The coronavirus pandemic taught us something we ought already to have known: that care workers, supermarket shelf-stackers, delivery drivers and cleaners are doing essential work that keeps us all alive, fed and cared for. Until recently much of this work was regarded as menial by the the same society that now lauds them as ‘key workers’. Why are they so undervalued? In this timely and original analysis, David Goodhart divides human aptitudes into three: Head (cognitive), Hand (manual and craft) and Heart (caring, emotional). It’s common sense that a good society needs to recognise the value of all three, but in recent decades they have got badly out of kilter.

 

Me and White Supremacy: How to Recognise your Privilege, Combat Racism and Change the World

Laya F Saad

White supremacy is a violent system of oppression that harms Black, Indigenous and People of Colour.
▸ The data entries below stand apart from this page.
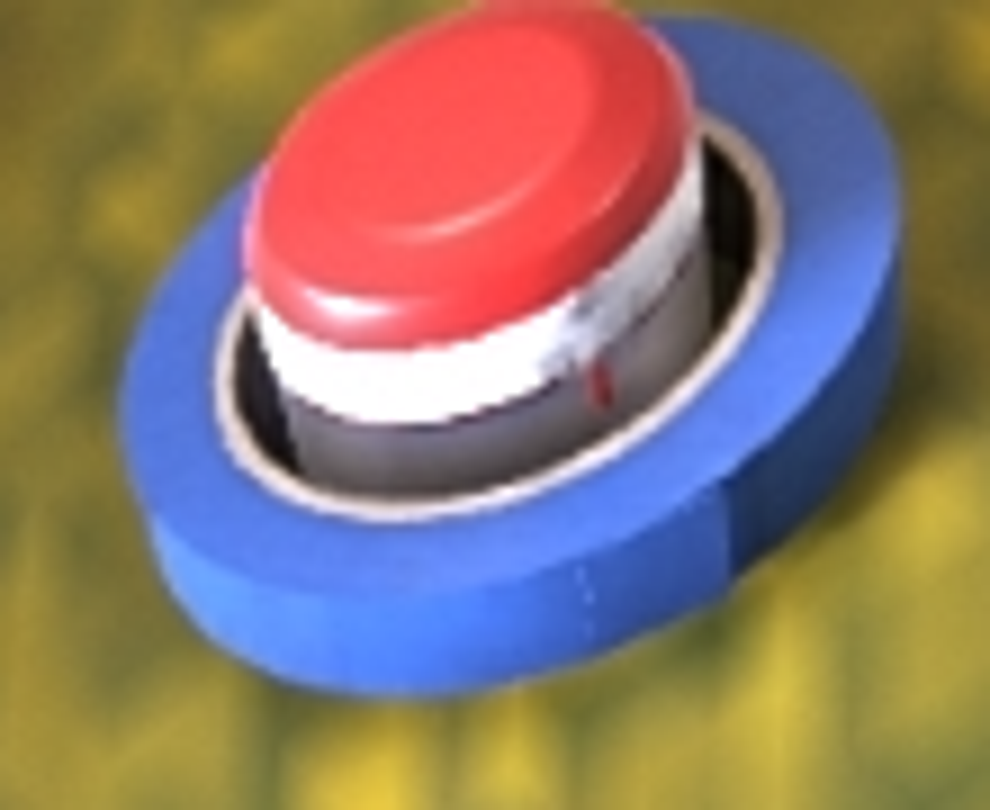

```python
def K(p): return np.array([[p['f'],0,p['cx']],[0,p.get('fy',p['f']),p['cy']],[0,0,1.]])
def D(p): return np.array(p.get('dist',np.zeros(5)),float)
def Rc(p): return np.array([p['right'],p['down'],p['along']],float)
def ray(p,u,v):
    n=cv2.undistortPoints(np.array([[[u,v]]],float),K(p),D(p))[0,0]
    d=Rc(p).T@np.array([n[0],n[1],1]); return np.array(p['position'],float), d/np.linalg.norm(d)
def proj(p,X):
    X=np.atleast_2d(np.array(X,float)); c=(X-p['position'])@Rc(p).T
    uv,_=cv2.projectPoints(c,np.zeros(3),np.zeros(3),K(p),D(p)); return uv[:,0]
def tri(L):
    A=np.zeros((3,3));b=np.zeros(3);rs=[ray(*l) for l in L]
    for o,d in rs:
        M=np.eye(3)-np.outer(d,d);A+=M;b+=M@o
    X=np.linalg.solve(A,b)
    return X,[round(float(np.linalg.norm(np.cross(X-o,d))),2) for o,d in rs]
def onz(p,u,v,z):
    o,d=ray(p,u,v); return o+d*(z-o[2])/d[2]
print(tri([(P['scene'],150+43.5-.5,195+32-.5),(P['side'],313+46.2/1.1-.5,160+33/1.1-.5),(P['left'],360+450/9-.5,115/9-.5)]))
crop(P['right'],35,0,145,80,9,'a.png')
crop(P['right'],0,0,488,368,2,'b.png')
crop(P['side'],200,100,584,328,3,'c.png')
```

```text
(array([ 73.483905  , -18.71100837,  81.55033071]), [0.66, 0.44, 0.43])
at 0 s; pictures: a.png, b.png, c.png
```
And if you are a person who holds white privilege, then you are complicit in upholding that harm, whether you realise it or not. This is not my opinion. This is fact. And if you are person who holds white privilege, the question you should be asking isn’t whether or not this is true, but rather, what are you going to do about it Essential for all people who hold white privilege, this book will open your eyes and change your life.

 

Evil Geniuses: The Unmaking of America

Kurt Andersen

When did America give up on fairness? The author of Fantasyland tells the epic history of how America decided that big business gets whatever it wants, only the rich get richer, and nothing should ever change—and charts a way back to the future.
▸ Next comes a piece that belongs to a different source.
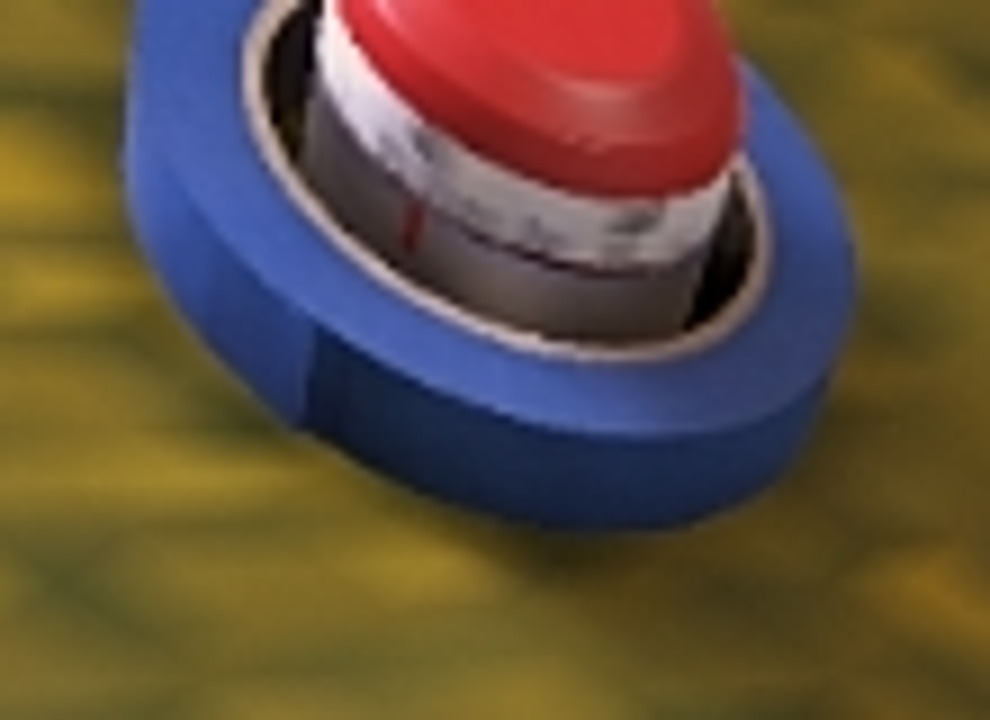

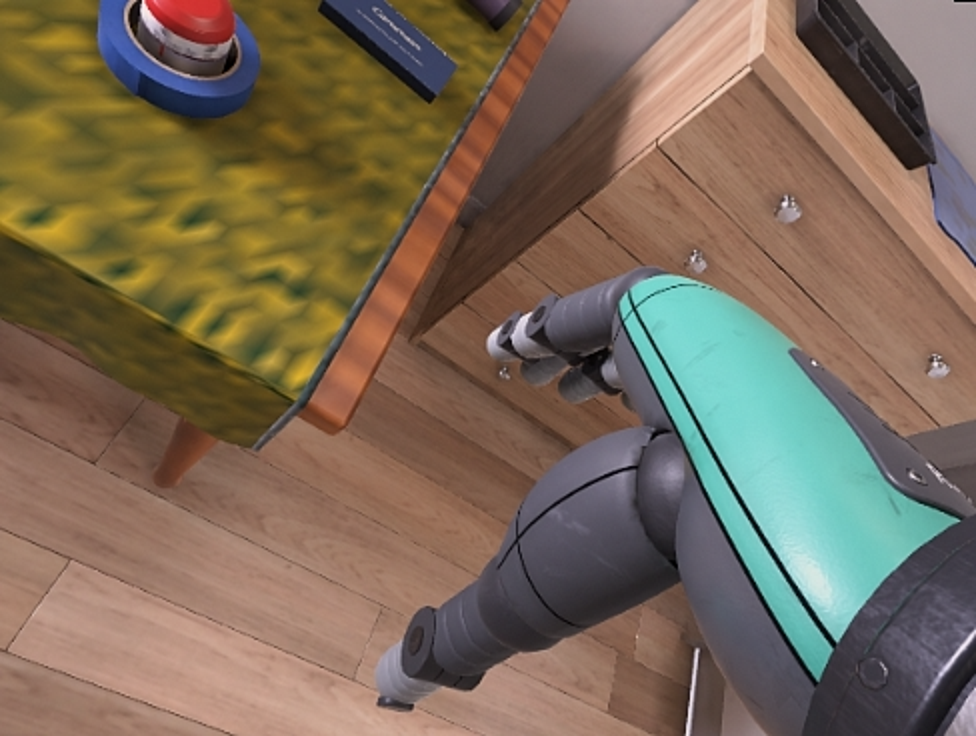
Why and how did America take such a wrong turn? In this deeply researched and brilliantly woven cultural, economic, and political chronicle, Kurt Andersen offers a fresh, provocative, and eye-opening history of America’s undoing, naming names, showing receipts, and unsparingly assigning blame—to the radical right in economics and the law, the high priests of high finance, a complacent and complicit Establishment, and liberal “useful idiots,” among whom he includes himself.

 

Corporate Power in Australia: Do the 1% Rule?

Lindy Edwards

Trust in Australian democracy has more than halved over the last decade, from 86% in 2007 to 41% in 2018. Part of this erosion of trust stems from a belief that big business has too much power. Community concerns have sparked major campaigns for a federal anti-corruption body and political donations reform. People are concerned that politicians are privileging the concerns of their mates in big business over the community or the public good. This book sets out to test the evidence for these public fears, considering mining companies and the mining tax; the banks and the financial advice scandals; Telstra and the NBN; News Ltd and media reform; Coles and Woolies versus the farmers; and attempts by government to reform contract laws and laws on the abuse of market power. It asks if the major corporates are disproportionately winning in our political debates? And if so, why?

 

Upturn: A Better Normal After COVID-19

Ed. Tanya Plibersek

COVID-19 has resulted in changes none of us could have imagined, but what happens next?

If you had asked most people a year ago, they would have told you there was no way that school children could shift overnight to online learning; that it was impossible for banks to offer mortgage holidays; impossible to double unemployment benefits; impossible to house rough sleepers or put a hold on evictions; impossible to offer wages subsidies and definitely impossible to get Australians to stay home from the beach and the pub. But we did it. In Upturn Tanya Plibersek brings together some of the country’s most interesting thinkers who are ready to imagine a better Australia, and to fight for it. It is a compelling vision for a stronger economy, a fairer society and a more environmentally sustainable future.